Ni hablar del aceite, combustibles y líquidos refrigerantes que los vehículos destrozados vuelcan en el depósito.

El aceite usado de motor es insoluble, persistente y puede contener sustancias químicas tóxicas y metales pesados.

El refrigerante de los aires acondicionados de los vehículos es un compuesto químico que con el tiempo deteriora la cañería y cae en el terreno.

La pintura de los autos contiene plomo y arsénico, entre otros componentes.

A esto hay que sumarle los plásticos de los torpedos, paragolpes y otros artefactos que posen los vehículos modernos.

Las baterías constituyen un problema si quedan abandonadas: contienen elementos químicos que pueden ser muy peligrosos y muy contaminantes si no son tratados y reciclados adecuadamente. Los componentes principales de las baterías son el plomo, ácido sulfúrico, calcio, antimonio.

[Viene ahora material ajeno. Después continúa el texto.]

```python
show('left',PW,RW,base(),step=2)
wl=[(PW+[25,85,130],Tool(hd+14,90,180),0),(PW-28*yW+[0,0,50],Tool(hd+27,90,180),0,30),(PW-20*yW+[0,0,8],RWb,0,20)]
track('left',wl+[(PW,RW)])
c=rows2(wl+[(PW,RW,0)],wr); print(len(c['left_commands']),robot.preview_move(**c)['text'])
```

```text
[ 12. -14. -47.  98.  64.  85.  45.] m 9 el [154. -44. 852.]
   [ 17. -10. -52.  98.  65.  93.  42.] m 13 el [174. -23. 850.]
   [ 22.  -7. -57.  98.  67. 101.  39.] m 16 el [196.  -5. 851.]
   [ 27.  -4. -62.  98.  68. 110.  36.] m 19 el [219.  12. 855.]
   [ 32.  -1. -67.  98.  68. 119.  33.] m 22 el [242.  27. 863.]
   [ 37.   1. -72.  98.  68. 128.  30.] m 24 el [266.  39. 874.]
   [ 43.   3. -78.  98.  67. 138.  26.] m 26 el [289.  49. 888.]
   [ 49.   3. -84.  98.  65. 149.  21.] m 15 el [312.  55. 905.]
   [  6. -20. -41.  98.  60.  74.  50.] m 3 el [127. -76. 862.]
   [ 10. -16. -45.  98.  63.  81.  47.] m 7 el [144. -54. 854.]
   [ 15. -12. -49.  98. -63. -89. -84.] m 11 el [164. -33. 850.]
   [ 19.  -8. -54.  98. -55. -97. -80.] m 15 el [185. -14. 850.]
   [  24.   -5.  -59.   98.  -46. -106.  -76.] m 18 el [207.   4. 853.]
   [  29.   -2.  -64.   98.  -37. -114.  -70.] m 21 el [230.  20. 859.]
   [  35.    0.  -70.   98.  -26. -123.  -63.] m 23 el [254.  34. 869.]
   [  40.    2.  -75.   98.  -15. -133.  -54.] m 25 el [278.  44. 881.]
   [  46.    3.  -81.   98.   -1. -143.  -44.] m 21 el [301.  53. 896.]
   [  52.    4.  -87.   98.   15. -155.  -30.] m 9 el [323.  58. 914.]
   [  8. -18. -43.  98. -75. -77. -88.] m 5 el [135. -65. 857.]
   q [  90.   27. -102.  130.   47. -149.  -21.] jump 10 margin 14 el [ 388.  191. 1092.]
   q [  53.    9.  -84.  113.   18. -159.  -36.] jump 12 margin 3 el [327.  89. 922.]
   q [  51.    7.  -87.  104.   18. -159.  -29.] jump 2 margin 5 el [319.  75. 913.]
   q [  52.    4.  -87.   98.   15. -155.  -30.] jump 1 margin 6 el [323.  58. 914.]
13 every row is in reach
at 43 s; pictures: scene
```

La contaminación del suelo, en situaciones extremas, puede ser el inicio del recorrido de líquidos tóxicos hasta las napas.

Desarmadero 2

Antecedentes.

En 2009, la Defensoría del Pueblo porteña denunció al Estado Nacional por la contaminación que producían cuatro depósitos de autos de la Policía Federal, haciendo hincapié en el riesgo ambiental y en el perjuicio sanitario.

La denuncia penal, de más de 70 carillas, solicitaba una medida cautelar que pusiera fin a la contaminación y estaba dirigida al “responsable funcional” del Ministerio de Justicia, Seguridad y Derechos Humanos de la Nación -era Aníbal Fernández- y al Jefe de la Policía Federal. Los acusaba de delitos por daños sobre el ambiente y las personas previstos en la ley 24.051 y el Código Penal. Según las autoridades de la Defensoría, “ignoraron sistemáticamente las advertencias y recomendaciones que se les formularon”.

En Colonia Caroya, luego de una denuncia anónima, funcionarios del Ministerio de Seguridad de la Nación realizaron el 16 de abril del año pasado un allanamiento en este desarmadero, al que calificaron de “ilegal”.

Los agentes de esta cartera observaron unos mil vehículos en proceso de desarme. Muchos de ellos, sin estar desarmados, tenían adheridos en sus puertas el sticker de seguridad del Registro Único de Desarmaderos de Automotores y Actividades Conexas (RUDAC), por lo que estarían infringiendo el procedimiento de baja y desarme correspondiente.

También hallaron 500 autopartes que tampoco contaban con el sticker antes mencionado; por ende, los mismos también se encontrarían en infracción.

También intervinieron el Juzgado de Primera Instancia de Control, Niñez y Juventud de Jesús María, a cargo del Dr. Marcelino Antonio Morales, y la Fiscalía de Instrucción de la 1ª Circunscripción Judicial de Jesús María, a cargo del Dr. Guillermo M. Monti.

Alguien debiera tomar medidas para que esta fuente de contaminación y de riesgo sanitario reciba el tratamiento adecuado.